Spor, sağlıklı bir yaşamın olmazsa olmazları arasında yer alan unsurlardan biri. Ancak sporu, uzun yürüyüşleri veya yorucu egzersizleri düzenli hale getirmek pek kolay değil. Büyük bir hevesle spor yapmaya başlayan ancak birkaç hafta sonra egzersizlere “geçici olarak” ara veren insanların sayısı hiç de az değil. Çünkü düzenli şekilde spor yapmak hem fiziksel hem de zihinsel olarak hayli zorlayıcı. Üstelik yalnızca birkaç adımdan oluşan egzersiz programları bile dakikalar sürüyor! Evet, çok sayıda insan spor yaparken zamanın normalden daha yavaş aktığını hissediyor. Peki, ama neden? Spor yaparken zaman neden yavaş geçiyor? Bilimin bu ilginç soruya verdiği şaşırtıcı yanıtlar var. Detaylara birlikte bakalım.
Spor, gerçek anlamda sağlıklı bir yaşamın olmazsa olmazları arasında yer alıyor
Ne var ki yoğun egzersiz programlarına düzenli şekilde devam etmek pek kolay değil.
Pek çok insan spor yaparken zamanın normalden çok daha yavaş aktığını hissediyor
Peki, ama neden? Bu ilginç duyguya ne sebep oluyor? Spor sırasında zamanın yavaşlaması gerçekten mümkün mü? İşte tüm bu sorulara yanıt verebilmek için Alman bilim insanı Albert Einstein’ın ünlü görelilik teorisine başvurmak gerekiyor.
Einstein’ın görelilik teorisine göre zamanın hızı mutlak değil.

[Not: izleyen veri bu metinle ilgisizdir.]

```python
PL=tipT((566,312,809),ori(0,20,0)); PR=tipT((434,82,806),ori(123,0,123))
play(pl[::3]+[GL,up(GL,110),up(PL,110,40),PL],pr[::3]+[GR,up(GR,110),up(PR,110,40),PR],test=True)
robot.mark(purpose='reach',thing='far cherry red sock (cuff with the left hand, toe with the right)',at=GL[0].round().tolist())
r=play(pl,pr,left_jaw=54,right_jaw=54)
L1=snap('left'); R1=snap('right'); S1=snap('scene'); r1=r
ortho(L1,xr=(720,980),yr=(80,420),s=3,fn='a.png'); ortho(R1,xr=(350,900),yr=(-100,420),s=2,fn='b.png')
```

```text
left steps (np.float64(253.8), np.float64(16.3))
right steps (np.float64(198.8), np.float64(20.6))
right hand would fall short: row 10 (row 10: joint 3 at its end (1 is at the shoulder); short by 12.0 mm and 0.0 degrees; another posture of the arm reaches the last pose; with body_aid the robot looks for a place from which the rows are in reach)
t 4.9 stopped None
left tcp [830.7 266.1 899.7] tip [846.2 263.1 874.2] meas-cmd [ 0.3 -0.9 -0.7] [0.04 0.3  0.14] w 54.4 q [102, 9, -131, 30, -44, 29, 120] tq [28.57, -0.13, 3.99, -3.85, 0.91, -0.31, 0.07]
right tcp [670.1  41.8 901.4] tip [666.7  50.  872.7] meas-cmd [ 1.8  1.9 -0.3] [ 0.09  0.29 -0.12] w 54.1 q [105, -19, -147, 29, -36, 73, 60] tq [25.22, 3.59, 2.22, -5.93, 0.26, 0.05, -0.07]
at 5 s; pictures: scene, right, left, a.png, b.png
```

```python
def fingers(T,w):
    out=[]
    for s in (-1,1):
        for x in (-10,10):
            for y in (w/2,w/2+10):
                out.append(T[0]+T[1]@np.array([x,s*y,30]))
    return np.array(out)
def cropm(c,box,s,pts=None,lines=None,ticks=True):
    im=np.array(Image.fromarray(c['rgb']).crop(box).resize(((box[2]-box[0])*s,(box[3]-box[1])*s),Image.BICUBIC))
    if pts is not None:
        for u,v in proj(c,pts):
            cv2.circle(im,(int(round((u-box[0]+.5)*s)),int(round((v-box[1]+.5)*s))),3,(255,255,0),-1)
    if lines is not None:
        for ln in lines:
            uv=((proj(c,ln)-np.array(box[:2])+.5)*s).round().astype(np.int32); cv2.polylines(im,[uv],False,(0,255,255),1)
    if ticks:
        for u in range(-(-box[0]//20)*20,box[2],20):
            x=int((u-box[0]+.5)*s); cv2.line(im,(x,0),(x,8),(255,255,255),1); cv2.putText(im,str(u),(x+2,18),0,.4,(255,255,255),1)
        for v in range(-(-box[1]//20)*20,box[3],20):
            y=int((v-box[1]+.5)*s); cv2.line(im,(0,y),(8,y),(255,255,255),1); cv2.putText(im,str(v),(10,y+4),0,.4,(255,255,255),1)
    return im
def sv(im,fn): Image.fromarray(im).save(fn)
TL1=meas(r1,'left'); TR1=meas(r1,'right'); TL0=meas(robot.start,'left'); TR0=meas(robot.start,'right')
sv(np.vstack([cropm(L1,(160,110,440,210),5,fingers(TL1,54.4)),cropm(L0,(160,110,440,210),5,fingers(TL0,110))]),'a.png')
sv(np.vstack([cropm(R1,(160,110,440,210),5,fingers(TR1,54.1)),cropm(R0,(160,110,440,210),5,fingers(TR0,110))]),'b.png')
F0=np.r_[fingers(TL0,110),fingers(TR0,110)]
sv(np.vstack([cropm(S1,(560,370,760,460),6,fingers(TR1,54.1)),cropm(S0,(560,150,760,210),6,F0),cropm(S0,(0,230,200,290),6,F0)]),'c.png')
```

Algı, referans çerçevesine ve yer çekiminin etkisine bağlı olarak değişebiliyor
İçerisinde olmak istemediğiniz bir durumdayken zamanın neredeyse hiç geçmemesi veya neşeli bir anınızın çabucak sona ermesi, zamanı mutlak bir şekilde algılamadığımıza dair örnekler. İşte geçtiğimiz dönemlerde yapılan bilimsel bir çalışma da spor yaparken zaman algımızın değişebileceğini ortaya koyuyor.
Bilim insanlarına göre efor harcamak, zaman algımızın bozulmasına ve zamanın normalden daha yavaş geçtiğini hissetmemize neden olabilir
Ancak spor yaparken zaman neden yavaş geçiyor sorusuna verilebilecek başka yanıtlar da var.
Spor yaparken zamanın daha yavaş geçtiğini hissetmemize neden olabilecek iki farklı unsur var
Bunlardan ilki beynin aşırı yorulması. Diğeri ise vücut kimyasındaki değişimler
Beynimiz, spor esnasında vücudumuzdan çok fazla sayıda bilgi alıyor. Bu ise beynin aynı anda işlemesi gereken çok sayıda veri ile karşı karşıya kalmasına neden oluyor. Örneğin vücudumuz yorucu egzersizlerle mücadele ederken beynimizin nefes alma hızını takip etmesi, kalp atış hızını ayarlaması, kas hareketlerini koordine etmesi, ağrı veya yorgunluk hissini yönetmesi gerekiyor. Tüm bu çaba, beynimizi olağan zaman algısından uzaklaştırıyor.
Vücut kimyasındaki değişimler de zaman algımızın bozulmasına neden olabiliyor
Fiziksel efor sarf etmek vücut kimyasında önemli değişikliklerin olmasına sebebiyet veriyor. Egzersiz yapmak vücutta ruh halini, uyarılmayı ve odaklanmayı etkileyen dopamin, endorfin ve adrenalin gibi nörotransmitterlerin salınımını artırıyor. Bu da beyin kimyasında değişikliklere ve dolayısıyla zaman algısının farklılaşmasına neden oluyor. Öte yandan Canterbury Christ Church Üniversitesindeki bilim insanları tarafından yapılan araştırmaya göre spor sırasında az veya çok efor harcamak zaman algısının değişimine etki etmiyor. Yani spor sırasında fazla efor harcayan sporcular da az efor harcayan sporcular da zamanın daha yavaş geçtiğini hissedebiliyor.